In his own Samia Bugwe constituency, Mulimba says the operation turned personal. He claims NRM operatives loyal to Among’s network arrived and camped in the area with nearly UGX 7 billion, a war chest assembled not to win votes on merit but to systematically dismantle his political base. His closest mobilisers were allegedly approached and offered between UGX 5 million and UGX 10 million each to switch sides. Ordinary voters, he said, were handed between UGX 50,000 and UGX 100,000 on polling day itself.

The reason for the targeting, Mulimba believes, is straightforward. He stood publicly with Persis Namuganza during her bitter and well-documented fallout with Among inside the NRM. In the party’s unwritten code, that choice made him an enemy of Among’s inner circle, and enemies, it appears, are dealt with through the same currency that drives everything else in this story: money.

What gives the allegations their broader political charge is the moment in which they arrive. Uganda has spent the past several weeks consumed by questions of accountability triggered largely by reports of Among’s acquisition of a Rolls Royce Cullinan worth approximately UGX 3.4 billion. That story unleashed a wave of public fury and ultimately contributed to Among losing the NRM’s endorsement for the speakership of the 12th Parliament. General Muhoozi Kainerugaba publicly withdrew his support. Jacob Oboth Oboth was installed as the party’s preferred candidate instead.

The momentum, in other words, was already moving in the direction of accountability. Mulimba has now redirected it toward a destination that many inside the NRM would have preferred to keep off the map entirely: the party secretariat at Kyadondo.

His timing is not accidental. By linking the corruption debate to the secretariat, Mulimba is essentially arguing that what happened in Parliament is not an isolated scandal but a symptom of a deeper institutional infection. The drone show serves as his most visceral exhibit. The aerial display organised ahead of President Museveni’s inauguration at Kololo, promoted as a landmark technological celebration and reportedly budgeted at nearly UGX 2 billion, lasted barely ten minutes in the skies above Ntinda before sputtering to an end.

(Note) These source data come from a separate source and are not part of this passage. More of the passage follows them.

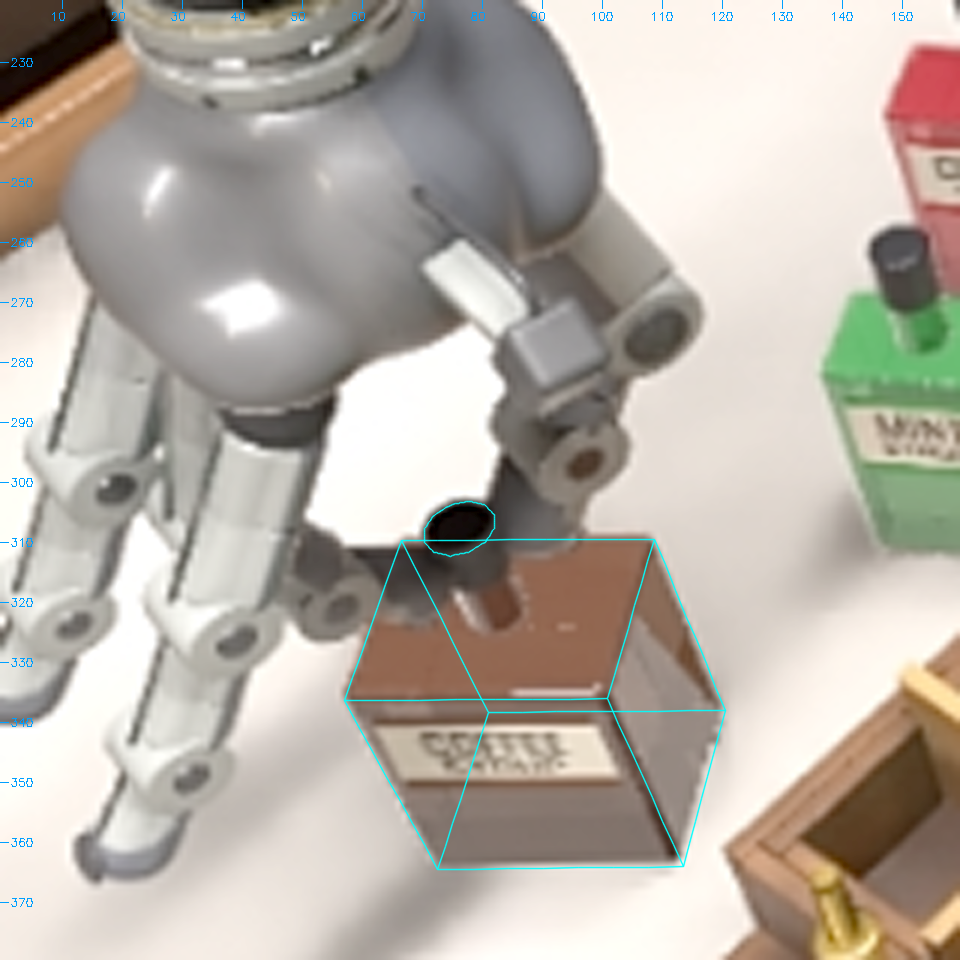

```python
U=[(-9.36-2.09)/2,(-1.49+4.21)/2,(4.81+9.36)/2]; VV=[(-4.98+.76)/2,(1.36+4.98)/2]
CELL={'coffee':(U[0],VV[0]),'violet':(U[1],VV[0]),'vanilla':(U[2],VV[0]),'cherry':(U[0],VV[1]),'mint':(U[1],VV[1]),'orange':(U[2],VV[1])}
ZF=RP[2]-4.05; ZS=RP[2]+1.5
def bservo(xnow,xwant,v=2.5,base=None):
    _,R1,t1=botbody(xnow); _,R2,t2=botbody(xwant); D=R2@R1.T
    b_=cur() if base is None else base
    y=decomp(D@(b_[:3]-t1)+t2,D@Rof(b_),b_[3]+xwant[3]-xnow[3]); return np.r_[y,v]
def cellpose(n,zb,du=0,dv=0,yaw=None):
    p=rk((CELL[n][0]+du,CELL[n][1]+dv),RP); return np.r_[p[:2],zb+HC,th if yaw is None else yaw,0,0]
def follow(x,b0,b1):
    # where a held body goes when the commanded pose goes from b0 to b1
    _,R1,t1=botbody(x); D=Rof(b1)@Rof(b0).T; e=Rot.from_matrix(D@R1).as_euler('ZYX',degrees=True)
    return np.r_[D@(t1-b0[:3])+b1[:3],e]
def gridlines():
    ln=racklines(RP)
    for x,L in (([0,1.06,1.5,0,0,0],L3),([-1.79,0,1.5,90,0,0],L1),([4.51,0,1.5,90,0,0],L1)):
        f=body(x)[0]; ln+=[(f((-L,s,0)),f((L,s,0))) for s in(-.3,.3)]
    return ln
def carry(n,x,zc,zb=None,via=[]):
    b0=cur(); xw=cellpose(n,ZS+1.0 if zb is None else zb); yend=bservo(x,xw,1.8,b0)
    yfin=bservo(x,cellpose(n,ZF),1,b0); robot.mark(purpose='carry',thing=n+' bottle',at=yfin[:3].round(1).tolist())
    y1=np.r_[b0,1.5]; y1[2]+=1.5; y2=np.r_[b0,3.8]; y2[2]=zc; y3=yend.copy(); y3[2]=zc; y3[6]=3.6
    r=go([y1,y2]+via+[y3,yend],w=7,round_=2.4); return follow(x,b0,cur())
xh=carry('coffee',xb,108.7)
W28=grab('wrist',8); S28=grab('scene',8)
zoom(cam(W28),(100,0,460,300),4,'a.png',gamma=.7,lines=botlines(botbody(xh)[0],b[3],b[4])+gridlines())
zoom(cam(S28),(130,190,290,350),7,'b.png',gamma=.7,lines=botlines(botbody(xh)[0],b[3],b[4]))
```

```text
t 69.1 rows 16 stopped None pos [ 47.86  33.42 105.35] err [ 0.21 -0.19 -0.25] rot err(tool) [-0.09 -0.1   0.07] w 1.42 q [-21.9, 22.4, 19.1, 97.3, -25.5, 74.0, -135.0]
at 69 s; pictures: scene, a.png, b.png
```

Residents who had gathered in anticipation were left confused and disappointed. Insiders alleged that significant portions of the funds never reached the actual technology contractors, with fingers pointing once more toward figures connected to the secretariat.

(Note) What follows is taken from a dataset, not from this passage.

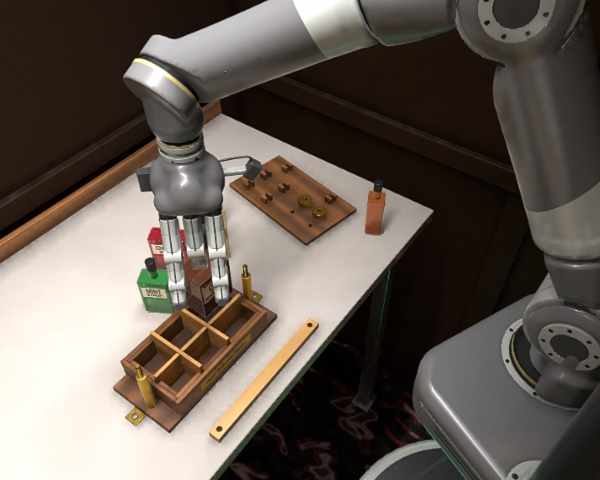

To the ordinary Ugandan watching all of this unfold, the arithmetic is brutal. Billions for a drone show that lasted ten minutes. Billions allegedly ferried in convoys to buy internal party votes. Meanwhile, public hospitals run short of basic medicines, roads outside Kampala remain impassable, and youth unemployment continues to climb with no structural relief in sight.

Mulimba has framed his demands in terms that leave President Museveni very little political room to manoeuvre. “Museveni should stretch his arm and kick corruption out of NRM and arrest people like Nekesa and her entire group,” the minister said. It is a sentence designed not just as an allegation but as a public accountability test, one that asks whether the President’s much-publicised war on corruption is a genuine institutional reckoning or a carefully managed performance that protects the powerful while punishing the exposed.

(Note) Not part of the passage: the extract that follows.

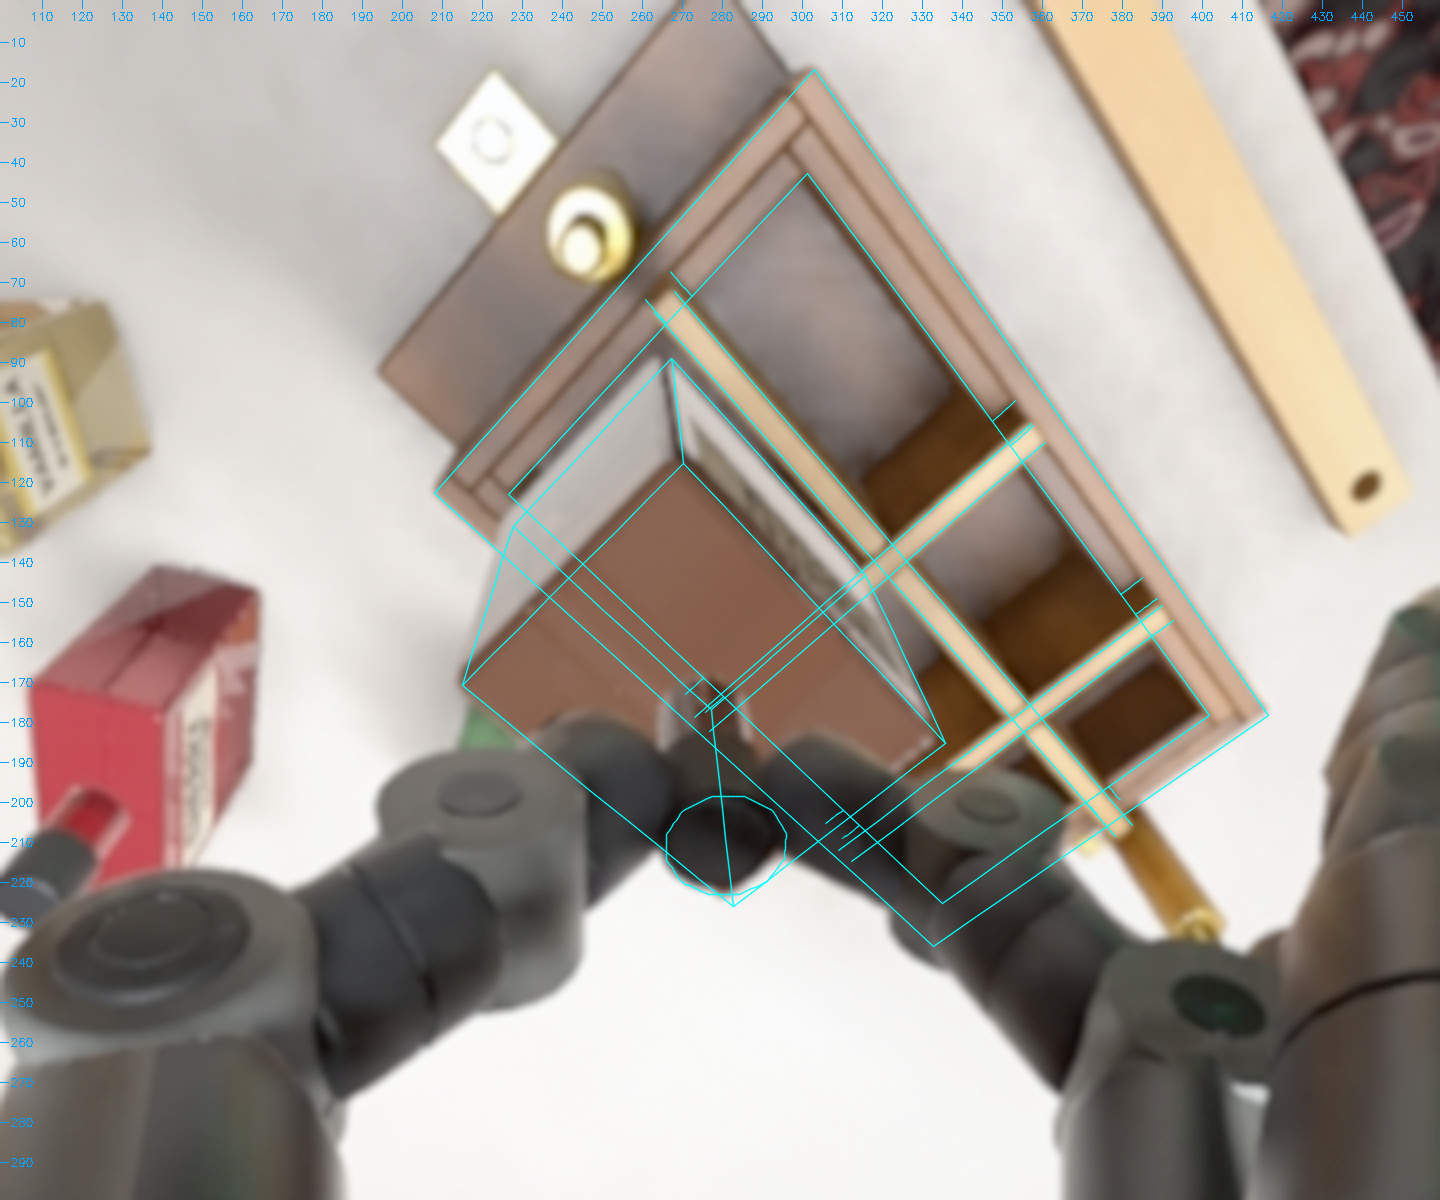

The NRM has survived internal crises before. It has absorbed defections, managed dissent, and outlasted nearly every prediction of its decline. But what Mulimba has introduced into the current moment is something the party finds harder to manage than open opposition: a credible insider voice, pointing inward, with specific names, specific figures, and a specific demand that the accountability that brought down Among does not quietly stop at the door of the very institution that helped create her.

The secretariat’s silence, for now, is deafening. And in Uganda’s political climate, silence from the powerful rarely signals innocence. It usually signals calculation.